İkonikleşme ve "Moai"ler
Efe Çapman
Bazı görseller ikonik hale geldiklerinde çevrelerindeki bilinmeyenler artar ki, bunun sebeplerinden biri de bizlere hatırlattıkları ana nosyon dışındaki vasıfları ve anlamlarına ilişkin detayların yüzeysel şöhretlerine yenik düşebilme olasılığıdır. Bu fikir çoğu açıdan yoruma açık olsa da çevremizde karşılaşabileceğimiz bir durum oluşu yadsınamaz ve bir şeyin tanınma miktarı arttıkça bilgiye ulaşmak kolaylaşabilir ancak kolay erişilen bu bilginin bütünlüğü, yeterliliği ve doğruluğu geride kalabilir.
İkonik dendiği zaman konuya ve bağlama ilişkin bir yer, cisim veya birey aklımıza gelebilir. Modern zamanlarda bile konumu sebebiyle izole kalmış bir diyar olan Paskalya Adası’nın ünlü “Moai” heykelleri onlara hangi sektörde yer verilirse verilsin bu küçük adaya çağrışım yapar.
Pasifik Okyanusu’nun ortasındaki bu adada volkanik kökenli taşlardan oyularak yapılmış bine yakın “Moai” olduğu bilinmektedir. Yeniden keşifleri Avrupalı kaşiflerce 18. Yüzyıl’da yapılmış olan bu heykellerden tamamlanmış olanların en büyüğü 10 metre boyundadır ve ağırlığı 80 tondan fazladır. Bu heykeller genellikle adanın iç kısımlarına dönük şekilde yerleştirilmiş olsalar dahi 7 heykelden oluşan ve okyanusa doğru bakan çarpıcı bir grup heykel gibi yerleştirilmiş olanları da bulunmaktadır.
Yüz ölçümü 160 kilometre kare olan Paskalya Adası’ndaki keşifleri üzerinden asırlar geçmiş olsa da geçtiğimiz günlerde yeni bir “Moai” heykelinin keşfedildiği ortaya çıkmıştı. Volkanik bir kraterin iç kısmındaki kurumuş bir göl (lagün) yüzeyinde bulunan heykel bu bölgedeki doğal alanları korumak için çalışan bir takım gönüllü araştırmacı tarafından şans eseri bulundu. Yatar bir pozisyondan göklere doğru bakmakta olan heykel, konumunun sadece yakın zamanda kurumaya başlamış oluşu ve rakımı da yüksek olan bir krater gölü olmasından dolayı ardında bazı soru işaretleri bıraktı.
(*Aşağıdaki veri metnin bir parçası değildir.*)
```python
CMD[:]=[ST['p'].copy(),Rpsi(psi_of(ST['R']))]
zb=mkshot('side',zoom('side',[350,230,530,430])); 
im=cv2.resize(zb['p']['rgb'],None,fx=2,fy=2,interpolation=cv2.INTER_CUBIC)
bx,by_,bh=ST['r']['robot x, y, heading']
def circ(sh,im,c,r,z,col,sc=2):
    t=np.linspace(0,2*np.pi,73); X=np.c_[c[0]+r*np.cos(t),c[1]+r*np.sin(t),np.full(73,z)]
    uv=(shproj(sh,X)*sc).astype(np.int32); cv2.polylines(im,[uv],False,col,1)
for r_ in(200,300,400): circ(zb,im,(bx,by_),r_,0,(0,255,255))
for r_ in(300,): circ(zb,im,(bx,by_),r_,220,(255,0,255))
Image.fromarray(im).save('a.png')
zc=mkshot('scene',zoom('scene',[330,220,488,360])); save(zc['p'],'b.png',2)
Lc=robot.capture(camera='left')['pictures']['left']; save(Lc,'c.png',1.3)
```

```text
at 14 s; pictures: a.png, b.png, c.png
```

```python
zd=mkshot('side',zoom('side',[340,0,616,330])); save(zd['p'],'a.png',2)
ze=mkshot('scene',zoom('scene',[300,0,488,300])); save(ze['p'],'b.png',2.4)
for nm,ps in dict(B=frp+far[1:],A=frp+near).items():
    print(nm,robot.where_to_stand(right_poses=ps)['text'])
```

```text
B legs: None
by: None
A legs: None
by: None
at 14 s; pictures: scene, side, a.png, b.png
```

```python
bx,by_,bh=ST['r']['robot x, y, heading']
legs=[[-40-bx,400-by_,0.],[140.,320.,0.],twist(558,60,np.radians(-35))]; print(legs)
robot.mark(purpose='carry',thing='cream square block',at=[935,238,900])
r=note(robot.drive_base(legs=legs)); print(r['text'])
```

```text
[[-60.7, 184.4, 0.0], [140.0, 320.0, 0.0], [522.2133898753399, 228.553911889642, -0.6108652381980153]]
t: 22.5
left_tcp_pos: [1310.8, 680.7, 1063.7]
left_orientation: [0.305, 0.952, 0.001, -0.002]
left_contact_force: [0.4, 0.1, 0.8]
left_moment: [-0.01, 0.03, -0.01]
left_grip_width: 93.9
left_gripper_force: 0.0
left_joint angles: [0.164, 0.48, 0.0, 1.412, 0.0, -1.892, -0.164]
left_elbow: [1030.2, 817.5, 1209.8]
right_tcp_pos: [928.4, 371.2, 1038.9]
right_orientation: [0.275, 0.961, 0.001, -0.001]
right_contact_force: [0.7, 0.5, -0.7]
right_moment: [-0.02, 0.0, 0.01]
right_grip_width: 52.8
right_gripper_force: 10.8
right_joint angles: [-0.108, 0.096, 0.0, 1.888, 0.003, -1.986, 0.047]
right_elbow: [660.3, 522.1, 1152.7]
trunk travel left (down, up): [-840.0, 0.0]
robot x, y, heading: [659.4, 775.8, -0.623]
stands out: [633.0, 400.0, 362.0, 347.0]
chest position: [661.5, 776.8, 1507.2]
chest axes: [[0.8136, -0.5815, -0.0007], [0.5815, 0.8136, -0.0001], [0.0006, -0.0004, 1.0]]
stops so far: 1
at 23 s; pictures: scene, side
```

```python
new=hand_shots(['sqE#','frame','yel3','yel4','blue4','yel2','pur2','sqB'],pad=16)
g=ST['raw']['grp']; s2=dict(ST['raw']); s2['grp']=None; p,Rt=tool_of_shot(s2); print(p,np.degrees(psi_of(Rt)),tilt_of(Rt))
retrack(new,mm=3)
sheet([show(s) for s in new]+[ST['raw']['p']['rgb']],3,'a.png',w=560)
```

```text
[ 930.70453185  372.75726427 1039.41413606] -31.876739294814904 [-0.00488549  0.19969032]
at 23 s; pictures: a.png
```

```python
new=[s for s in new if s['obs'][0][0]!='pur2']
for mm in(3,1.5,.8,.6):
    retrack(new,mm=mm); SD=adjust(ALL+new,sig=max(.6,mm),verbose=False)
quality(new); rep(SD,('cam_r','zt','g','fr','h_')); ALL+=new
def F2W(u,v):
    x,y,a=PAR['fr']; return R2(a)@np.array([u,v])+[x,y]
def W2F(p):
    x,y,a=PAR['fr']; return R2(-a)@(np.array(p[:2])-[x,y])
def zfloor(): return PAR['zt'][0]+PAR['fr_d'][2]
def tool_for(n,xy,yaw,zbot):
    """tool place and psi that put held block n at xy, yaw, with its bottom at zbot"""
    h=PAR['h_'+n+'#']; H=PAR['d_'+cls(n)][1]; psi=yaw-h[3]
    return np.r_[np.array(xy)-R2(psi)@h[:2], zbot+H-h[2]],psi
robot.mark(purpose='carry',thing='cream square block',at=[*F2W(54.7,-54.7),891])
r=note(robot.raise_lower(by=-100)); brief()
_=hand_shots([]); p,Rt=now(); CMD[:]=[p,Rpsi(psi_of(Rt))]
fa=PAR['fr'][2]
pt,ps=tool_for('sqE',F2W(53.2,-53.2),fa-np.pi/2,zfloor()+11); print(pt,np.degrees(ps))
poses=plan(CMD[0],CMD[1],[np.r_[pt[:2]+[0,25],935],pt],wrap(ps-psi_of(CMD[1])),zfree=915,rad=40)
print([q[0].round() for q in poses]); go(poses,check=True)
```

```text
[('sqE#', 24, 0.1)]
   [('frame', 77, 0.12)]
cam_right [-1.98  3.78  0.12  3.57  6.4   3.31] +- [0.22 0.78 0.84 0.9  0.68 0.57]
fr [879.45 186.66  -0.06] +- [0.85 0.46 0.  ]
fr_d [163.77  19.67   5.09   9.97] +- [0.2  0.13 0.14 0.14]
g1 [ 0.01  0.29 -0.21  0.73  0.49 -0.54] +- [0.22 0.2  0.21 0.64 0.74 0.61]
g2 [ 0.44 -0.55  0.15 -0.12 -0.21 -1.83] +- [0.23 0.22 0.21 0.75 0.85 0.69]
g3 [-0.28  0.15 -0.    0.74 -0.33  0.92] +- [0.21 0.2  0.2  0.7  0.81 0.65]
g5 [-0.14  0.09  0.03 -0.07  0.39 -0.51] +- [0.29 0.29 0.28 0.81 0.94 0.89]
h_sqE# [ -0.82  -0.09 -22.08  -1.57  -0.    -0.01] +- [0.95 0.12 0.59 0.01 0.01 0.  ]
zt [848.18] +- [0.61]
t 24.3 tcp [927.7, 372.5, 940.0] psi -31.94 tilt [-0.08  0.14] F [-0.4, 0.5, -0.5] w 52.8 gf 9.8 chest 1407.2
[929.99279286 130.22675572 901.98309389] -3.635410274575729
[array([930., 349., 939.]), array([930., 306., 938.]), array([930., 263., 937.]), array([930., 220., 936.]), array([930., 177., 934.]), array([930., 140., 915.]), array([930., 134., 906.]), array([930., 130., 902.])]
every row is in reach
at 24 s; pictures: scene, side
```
İlk paragrafta bahsettiğim ikonikleşmebazlıdurumun en yaygın örneklerinden bir tanesi Paskalya Adası’ndaki “Moai”lerdir, çünkü kafalarına oranla küçük olan vücutları bu heykellerin Paskalya Adası “Kafaları” veya Paskalya Adası’ndaki Kafalar olarak anılmasına sebep olmaktadır. Evet, “vücutlarına" oranla çok büyük kafalara sahip olan bu heykellerin çok büyük bir kısmı neredeyse baş kısımlarına kadar gömülü oldukları için yaygın olarak böyle tanınmaktalardır. Ancak çevreleri kazılmış halde görülen daha nadir fotoğrafları olan ya da bir müzeye taşınarak tam vücutlarıyla sergilenen heykellerin detaylıca oyulmuş tam birer vücuda sahip olduğu görülebilir. Çömelmiş pozisyonda duran bu heykellerin sırt kısımlarında işlemeler olması da yaygın bir özelliktir. Sembolize ettikleri konseptler hakkında farklı görüşler olsa da bu adada belli başlı inançları olan ve teknik açıdan gelişmiş bir kapasiteye sahip bir medeniyetin yaşamış olduğu aşikâr.